At bottom, this is just another trade barrier. The Europeans apparently want to look accommodating, perhaps because they’re worried about the United States challenging them before the World Trade Organization over their longstanding ban on new biotech food approvals.

Yet this business about labels is no accommodation. Led by Greenpeace and other fear-mongering groups, European activists have been whipping people into a frenzy over biotech foods. The continent’s politicians have stood by in silence and let this happen. A few lonely voices have spoken outBritish Prime Minister Tony Blair seems to grasp the importance of biotech foods, and scientific organizations such as the French Academy of Sciences and the French Academy of Medicine and Pharmacy have had positive things to say as well. Yet they have not been able to persuade the EU to give up its relentless crusade against a critical technology for farmers and consumers that has worldwide benefits.

One of the EU’s goals is to allow for “traceability”that is, the ability to trace a particular food ingredient back to its source, such as the acre of land upon which it was grown. That’s not a bad motive, except that much of this can’t be done, such as when the product in question is soybean oil. The EU isn’t establishing reasonable regulationsit’s trying to set up standards that can’t possibly be met.

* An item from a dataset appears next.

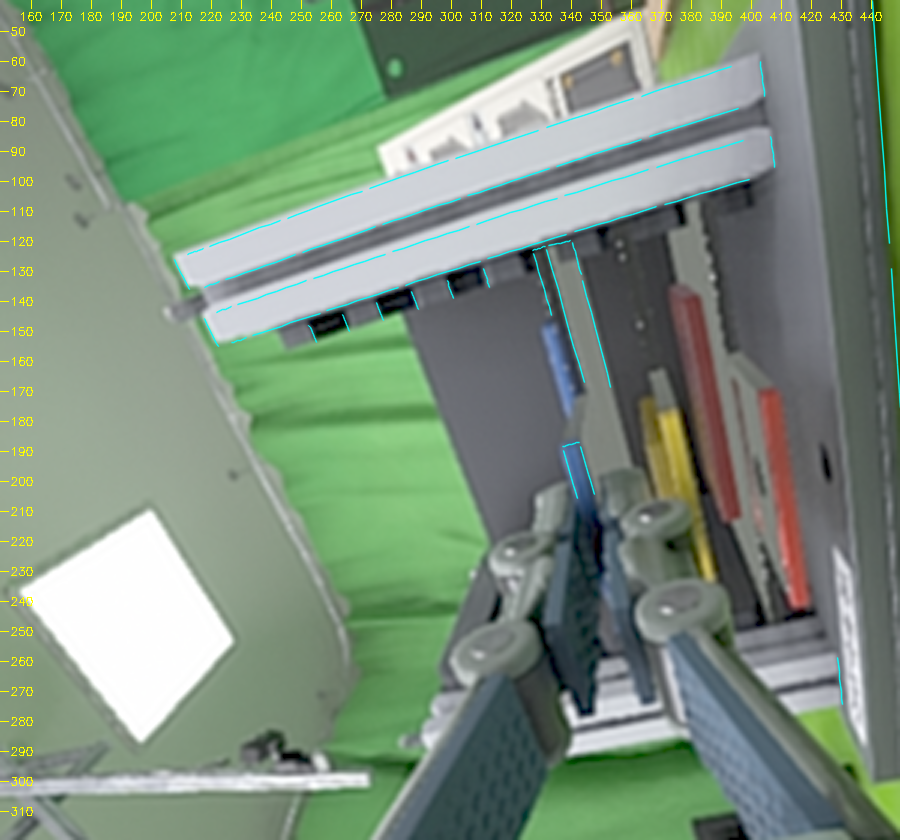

This is protectionism by other means, because one potential result is that many food companies will stop buying biotech foods. They may even quit buying American corn and soybeans entirely, on the grounds that so many of these crops in the United States are genetically modified (about a third of all corn and nearly three-quarters of all soybeans), that there’s no way they can meet the EU’s ridiculous threshold requiring a “purity” of more than 99 per cent.

Buyers might shift away from the United States and toward Brazil, a country with a lot of farm acreage and an official policy against biotech crops. There’s only one problem with thisBrazilian farmers are already planting biotech seeds on a large scale. De fet, at a biotech conference in St. Louis last week, a Brazilian farmer said that if his government stopped him from planting biotech soybeans, his wife would keep on planting them. i, if she was stopped, his son would keep on planting the biotech seeds. The message was clearBiotech crops have come to Brazil and they’re there to stay. Brazilian farmers recognize their value, no matter what the government or the EU has to say.

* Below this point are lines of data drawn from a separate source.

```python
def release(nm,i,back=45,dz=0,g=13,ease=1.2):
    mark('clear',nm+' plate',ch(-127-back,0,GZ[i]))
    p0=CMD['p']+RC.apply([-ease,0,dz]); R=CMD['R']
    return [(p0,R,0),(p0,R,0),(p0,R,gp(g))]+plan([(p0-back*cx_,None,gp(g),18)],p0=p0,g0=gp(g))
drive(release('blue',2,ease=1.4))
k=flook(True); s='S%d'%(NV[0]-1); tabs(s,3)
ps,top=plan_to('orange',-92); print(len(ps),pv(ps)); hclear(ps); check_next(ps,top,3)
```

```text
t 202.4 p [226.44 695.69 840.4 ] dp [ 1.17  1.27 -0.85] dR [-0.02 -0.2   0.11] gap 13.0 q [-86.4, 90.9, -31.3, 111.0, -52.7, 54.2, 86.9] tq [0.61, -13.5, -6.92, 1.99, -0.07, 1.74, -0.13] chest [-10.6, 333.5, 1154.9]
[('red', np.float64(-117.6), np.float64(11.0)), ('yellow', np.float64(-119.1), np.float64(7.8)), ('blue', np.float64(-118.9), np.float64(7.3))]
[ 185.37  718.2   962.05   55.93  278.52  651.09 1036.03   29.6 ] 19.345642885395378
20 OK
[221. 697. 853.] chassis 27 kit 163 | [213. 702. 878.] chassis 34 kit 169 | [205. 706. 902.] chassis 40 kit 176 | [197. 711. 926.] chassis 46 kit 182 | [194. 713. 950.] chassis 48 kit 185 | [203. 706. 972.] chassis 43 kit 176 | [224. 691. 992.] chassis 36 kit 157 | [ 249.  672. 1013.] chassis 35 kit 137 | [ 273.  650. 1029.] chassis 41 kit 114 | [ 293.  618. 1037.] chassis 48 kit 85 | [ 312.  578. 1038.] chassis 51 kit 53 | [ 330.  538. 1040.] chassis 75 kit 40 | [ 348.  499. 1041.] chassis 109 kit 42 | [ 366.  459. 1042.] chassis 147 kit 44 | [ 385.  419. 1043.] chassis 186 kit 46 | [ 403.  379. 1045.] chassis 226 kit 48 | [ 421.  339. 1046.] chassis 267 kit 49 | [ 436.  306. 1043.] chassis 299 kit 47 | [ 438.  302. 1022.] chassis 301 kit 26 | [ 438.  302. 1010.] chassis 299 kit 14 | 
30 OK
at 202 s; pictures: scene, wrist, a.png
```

The EU’s policy defies logic. The obvious answer is to treat biotech food as no different from other kinds of food. In truth, it’s better, because it hasn’t been sprayed with as much pesticide and it protects the environment.

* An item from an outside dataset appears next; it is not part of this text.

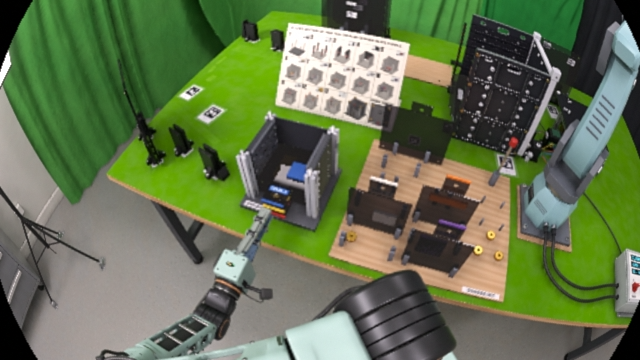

Now that I think about it, my label for this EU policy needs to be a bit bigger. In addition to “unfair,” it will say: “unscientific,” “confusing,” “protectionist”and “wrong.”

Tim Burrack
ESCRIT PER

Tim Burrack

Tim cultiva blat de moro, blat de moro llavor, soja i produeix porc. Ha estat molt implicat en les millores del pany del riu Mississipí i ha viatjat al Brasil per investigar el seu riu, canvis en les infraestructures ferroviàries i viàries. Tim volunteers as a board member for the Global Farmer Network.